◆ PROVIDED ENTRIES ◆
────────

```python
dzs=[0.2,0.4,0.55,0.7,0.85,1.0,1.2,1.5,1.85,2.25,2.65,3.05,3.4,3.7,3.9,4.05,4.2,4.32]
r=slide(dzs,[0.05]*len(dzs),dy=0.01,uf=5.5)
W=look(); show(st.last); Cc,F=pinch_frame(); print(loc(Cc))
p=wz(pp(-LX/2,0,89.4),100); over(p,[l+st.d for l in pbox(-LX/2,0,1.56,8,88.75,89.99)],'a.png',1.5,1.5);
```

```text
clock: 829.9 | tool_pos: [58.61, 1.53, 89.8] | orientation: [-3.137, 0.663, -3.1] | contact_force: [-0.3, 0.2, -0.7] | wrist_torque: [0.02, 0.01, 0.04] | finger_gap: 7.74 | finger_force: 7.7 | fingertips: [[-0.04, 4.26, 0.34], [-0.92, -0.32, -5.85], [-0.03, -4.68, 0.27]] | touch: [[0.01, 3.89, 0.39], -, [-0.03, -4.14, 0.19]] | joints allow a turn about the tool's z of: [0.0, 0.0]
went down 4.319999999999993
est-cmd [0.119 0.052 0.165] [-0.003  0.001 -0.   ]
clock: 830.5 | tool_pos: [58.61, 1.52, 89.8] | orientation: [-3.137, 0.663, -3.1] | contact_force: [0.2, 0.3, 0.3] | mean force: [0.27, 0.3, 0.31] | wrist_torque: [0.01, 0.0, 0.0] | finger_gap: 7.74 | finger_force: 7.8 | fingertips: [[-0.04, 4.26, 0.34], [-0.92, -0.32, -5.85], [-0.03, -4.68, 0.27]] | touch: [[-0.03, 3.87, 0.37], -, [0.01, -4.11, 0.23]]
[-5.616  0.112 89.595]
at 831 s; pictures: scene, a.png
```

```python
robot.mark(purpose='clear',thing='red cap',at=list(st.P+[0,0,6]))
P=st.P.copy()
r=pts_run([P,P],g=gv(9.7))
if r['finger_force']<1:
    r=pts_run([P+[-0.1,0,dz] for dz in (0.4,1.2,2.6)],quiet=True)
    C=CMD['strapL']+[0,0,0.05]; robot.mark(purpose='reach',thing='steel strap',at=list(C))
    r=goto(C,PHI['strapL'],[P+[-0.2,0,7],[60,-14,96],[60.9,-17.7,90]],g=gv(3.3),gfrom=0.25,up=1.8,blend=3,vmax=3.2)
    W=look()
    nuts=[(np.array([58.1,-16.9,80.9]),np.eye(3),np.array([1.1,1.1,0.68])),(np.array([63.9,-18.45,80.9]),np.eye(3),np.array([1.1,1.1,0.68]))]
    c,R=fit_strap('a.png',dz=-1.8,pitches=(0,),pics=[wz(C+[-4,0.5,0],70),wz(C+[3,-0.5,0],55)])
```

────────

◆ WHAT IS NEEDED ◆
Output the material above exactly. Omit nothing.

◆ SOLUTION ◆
```python
dzs=[0.2,0.4,0.55,0.7,0.85,1.0,1.2,1.5,1.85,2.25,2.65,3.05,3.4,3.7,3.9,4.05,4.2,4.32]
r=slide(dzs,[0.05]*len(dzs),dy=0.01,uf=5.5)
W=look(); show(st.last); Cc,F=pinch_frame(); print(loc(Cc))
p=wz(pp(-LX/2,0,89.4),100); over(p,[l+st.d for l in pbox(-LX/2,0,1.56,8,88.75,89.99)],'a.png',1.5,1.5);
```

```text
clock: 829.9 | tool_pos: [58.61, 1.53, 89.8] | orientation: [-3.137, 0.663, -3.1] | contact_force: [-0.3, 0.2, -0.7] | wrist_torque: [0.02, 0.01, 0.04] | finger_gap: 7.74 | finger_force: 7.7 | fingertips: [[-0.04, 4.26, 0.34], [-0.92, -0.32, -5.85], [-0.03, -4.68, 0.27]] | touch: [[0.01, 3.89, 0.39], -, [-0.03, -4.14, 0.19]] | joints allow a turn about the tool's z of: [0.0, 0.0]
went down 4.319999999999993
est-cmd [0.119 0.052 0.165] [-0.003  0.001 -0.   ]
clock: 830.5 | tool_pos: [58.61, 1.52, 89.8] | orientation: [-3.137, 0.663, -3.1] | contact_force: [0.2, 0.3, 0.3] | mean force: [0.27, 0.3, 0.31] | wrist_torque: [0.01, 0.0, 0.0] | finger_gap: 7.74 | finger_force: 7.8 | fingertips: [[-0.04, 4.26, 0.34], [-0.92, -0.32, -5.85], [-0.03, -4.68, 0.27]] | touch: [[-0.03, 3.87, 0.37], -, [0.01, -4.11, 0.23]]
[-5.616  0.112 89.595]
at 831 s; pictures: scene, a.png
```

```python
robot.mark(purpose='clear',thing='red cap',at=list(st.P+[0,0,6]))
P=st.P.copy()
r=pts_run([P,P],g=gv(9.7))
if r['finger_force']<1:
    r=pts_run([P+[-0.1,0,dz] for dz in (0.4,1.2,2.6)],quiet=True)
    C=CMD['strapL']+[0,0,0.05]; robot.mark(purpose='reach',thing='steel strap',at=list(C))
    r=goto(C,PHI['strapL'],[P+[-0.2,0,7],[60,-14,96],[60.9,-17.7,90]],g=gv(3.3),gfrom=0.25,up=1.8,blend=3,vmax=3.2)
    W=look()
    nuts=[(np.array([58.1,-16.9,80.9]),np.eye(3),np.array([1.1,1.1,0.68])),(np.array([63.9,-18.45,80.9]),np.eye(3),np.array([1.1,1.1,0.68]))]
    c,R=fit_strap('a.png',dz=-1.8,pitches=(0,),pics=[wz(C+[-4,0.5,0],70),wz(C+[3,-0.5,0],55)])
```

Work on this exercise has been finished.